YesBoss lets users in Indonesia ask for anything they want on-demand via text message, so long as it’s legal. The startup closely resembles another successful firm based in Silicon Valley called Magic. YesBoss is backed by several regional venture capital firms, including Convergence Ventures, 500 Startups, and IMJ Investment Partners.

Meanwhile, Milder says that upon realizing his automated logistics solutions fit the Indonesian market better than it did the Amsterdam market, he made the decision to stay in Jakarta, despite being woefully unfamiliar with the country. “The original plan was to build Etobee in Bali, then return back to the Netherlands,” he says. “I quickly found out that the problems, just like the opportunities in logistics, were 20 times bigger than in the Netherlands. That made me decide to stay.”

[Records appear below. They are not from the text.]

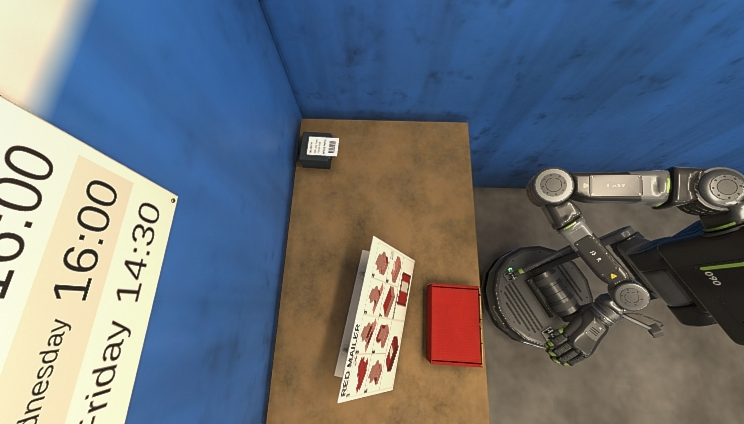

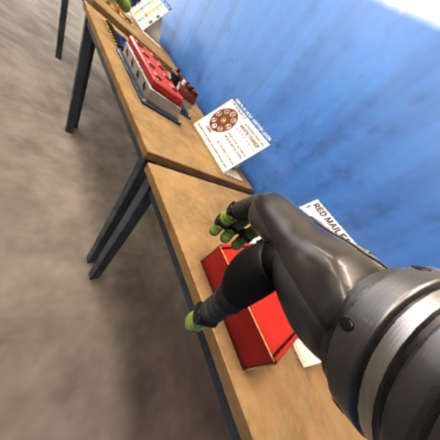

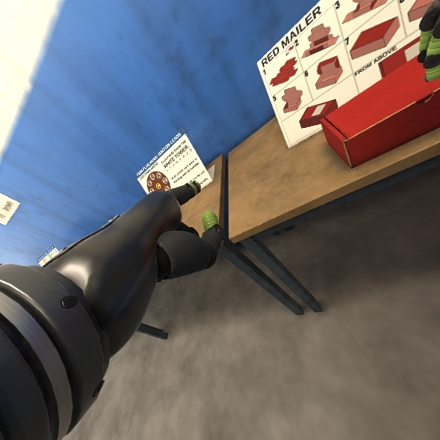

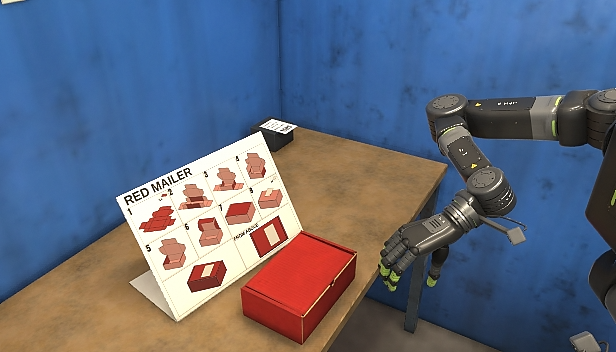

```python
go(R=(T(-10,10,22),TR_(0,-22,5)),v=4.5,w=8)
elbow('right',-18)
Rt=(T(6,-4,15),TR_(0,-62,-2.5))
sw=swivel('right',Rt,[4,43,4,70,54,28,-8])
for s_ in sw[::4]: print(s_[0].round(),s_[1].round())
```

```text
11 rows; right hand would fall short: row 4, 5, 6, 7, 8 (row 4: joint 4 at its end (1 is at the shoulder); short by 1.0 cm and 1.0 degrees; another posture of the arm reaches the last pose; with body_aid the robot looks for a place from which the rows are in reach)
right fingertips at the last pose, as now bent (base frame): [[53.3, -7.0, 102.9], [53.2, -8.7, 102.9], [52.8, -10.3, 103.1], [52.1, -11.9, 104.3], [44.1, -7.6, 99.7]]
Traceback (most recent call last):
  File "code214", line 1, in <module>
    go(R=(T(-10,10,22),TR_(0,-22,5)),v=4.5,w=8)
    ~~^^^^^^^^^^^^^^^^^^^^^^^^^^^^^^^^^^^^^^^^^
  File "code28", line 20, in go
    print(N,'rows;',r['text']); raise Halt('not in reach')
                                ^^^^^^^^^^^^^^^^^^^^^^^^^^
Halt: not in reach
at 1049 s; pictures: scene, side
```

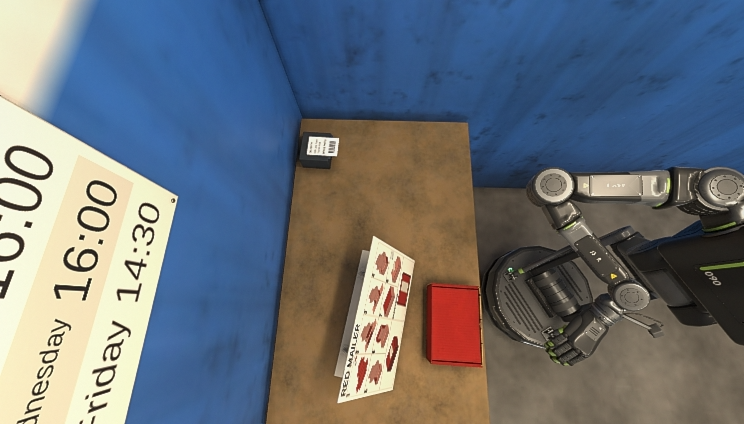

But doing business in Indonesia comes with its own set of challenges for expat entrepreneurs. Sven points out that the ultimate challenge for him was securing a work visa. He advised those in his position to connect with “other foreigners who have walked the same path.”

Chaim echoes this idea, noting that local rules and regulations, especially those that are unwritten, act as blind spots for tech founders coming into Indonesia. “You don’t have the network and need to learn the language first because not that many people speak English [nationwide],” he says.

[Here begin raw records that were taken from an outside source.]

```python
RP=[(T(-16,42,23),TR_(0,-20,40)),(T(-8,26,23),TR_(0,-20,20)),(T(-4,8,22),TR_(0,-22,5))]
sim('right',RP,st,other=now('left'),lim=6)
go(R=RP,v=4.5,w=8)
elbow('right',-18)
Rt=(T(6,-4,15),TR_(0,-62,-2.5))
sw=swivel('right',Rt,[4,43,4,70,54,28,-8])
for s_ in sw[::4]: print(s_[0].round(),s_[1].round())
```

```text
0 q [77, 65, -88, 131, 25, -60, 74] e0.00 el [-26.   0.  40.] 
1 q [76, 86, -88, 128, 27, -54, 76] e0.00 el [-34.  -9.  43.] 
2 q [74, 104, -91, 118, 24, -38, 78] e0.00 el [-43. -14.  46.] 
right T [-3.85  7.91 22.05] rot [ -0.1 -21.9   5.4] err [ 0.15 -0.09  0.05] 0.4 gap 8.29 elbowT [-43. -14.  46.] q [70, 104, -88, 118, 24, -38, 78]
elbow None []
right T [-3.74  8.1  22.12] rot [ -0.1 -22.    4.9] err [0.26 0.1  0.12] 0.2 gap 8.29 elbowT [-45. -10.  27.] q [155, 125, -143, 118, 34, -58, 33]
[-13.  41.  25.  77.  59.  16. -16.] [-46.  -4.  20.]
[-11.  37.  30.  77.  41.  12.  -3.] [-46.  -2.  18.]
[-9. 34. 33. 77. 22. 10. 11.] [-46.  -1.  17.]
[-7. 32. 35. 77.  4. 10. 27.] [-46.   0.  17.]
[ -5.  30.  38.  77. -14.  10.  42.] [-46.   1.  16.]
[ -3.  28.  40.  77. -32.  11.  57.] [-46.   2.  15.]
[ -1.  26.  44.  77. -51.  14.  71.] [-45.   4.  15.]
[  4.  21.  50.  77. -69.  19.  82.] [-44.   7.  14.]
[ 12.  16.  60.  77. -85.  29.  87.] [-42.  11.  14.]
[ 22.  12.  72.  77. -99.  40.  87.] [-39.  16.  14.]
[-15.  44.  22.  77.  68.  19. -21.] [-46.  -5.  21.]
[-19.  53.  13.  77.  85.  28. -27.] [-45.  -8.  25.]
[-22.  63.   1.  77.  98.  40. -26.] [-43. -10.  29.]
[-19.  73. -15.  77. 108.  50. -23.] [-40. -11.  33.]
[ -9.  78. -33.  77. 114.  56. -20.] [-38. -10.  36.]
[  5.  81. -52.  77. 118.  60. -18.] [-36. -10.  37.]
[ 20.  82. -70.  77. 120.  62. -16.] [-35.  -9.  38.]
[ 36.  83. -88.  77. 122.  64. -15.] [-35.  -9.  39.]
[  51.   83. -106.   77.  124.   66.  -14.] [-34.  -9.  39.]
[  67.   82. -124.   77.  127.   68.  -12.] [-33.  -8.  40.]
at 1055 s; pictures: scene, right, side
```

All three entrepreneurs now share the opinion that startup founders from Europe need to rethink how they do business and manage people when they come to this market. “Business is done differently in Indonesia. It is more relationship-based than process-based,” says Chaim.

Franke adds that unlike Europe, the lines between friendship and professional relationships are far less strict in Indonesia. “I had to adjust my communication habits so that they work well with everyone,” he says. “Another thing I learned, and should learn more of, is patience.”

In general, Milder notes that all tech founders in Jakarta, whether they’re foreign or local, seem to be birds of a feather. They all share the same drive to address big problems. However, he says one advantage that foreign founders often have is the experience they gain abroad.

The majority of expat founders in Jakarta have built or worked at startups in other countries. Chaim, for example, founded an internet consultancy in Singapore several years ago. “Everything that happens in the US has a tendency to blow over to Europe. Europe, in turn, blows these developments to Asia. This could work out to the benefit of the foreign founders, in terms of knowledge and insight,” he says.

To other foreigners looking to strike digital gold in Indonesia, Fetter advises them to “commit to the country” instead of coming in with the mindset of leaving after a few years. “Indonesia is a marathon and not a sprint,” he says. “By blending in and giving yourself fully to the country, you will be able to reap the benefits years from now […]

you have to ask yourself first if you want to live in Indonesia for the long run. If the answer is yes, you are in the right place.”

Fetter adds that apart from securing funding to finance your tech operation, future expat founders should also look to give back to society, understanding that poverty remains a constant challenge in the country. He says, “You have the skills and ability to change their lives. So do just that!” In the next five years, Chaim sees himself still in Indonesia, coaching local and foreign founders on how to build ventures that can change the nation.

As for Milder, he doesn’t plan to leave any time soon either. “I sincerely enjoy being here. I am in love with Southeast Asia and the opportunities available here. Plus, the time is right to catch the big digitafl wave,” he says.

Meanwhile, Franke is looking forward to moving back to Germany or the US, where he can spend more time with family, while getting involved with social impact projects. He says, “By then, after having ten years of hands-on experience as a founder and manager, I would like to help other companies start off. I’d like to invest in smart people with great concepts.”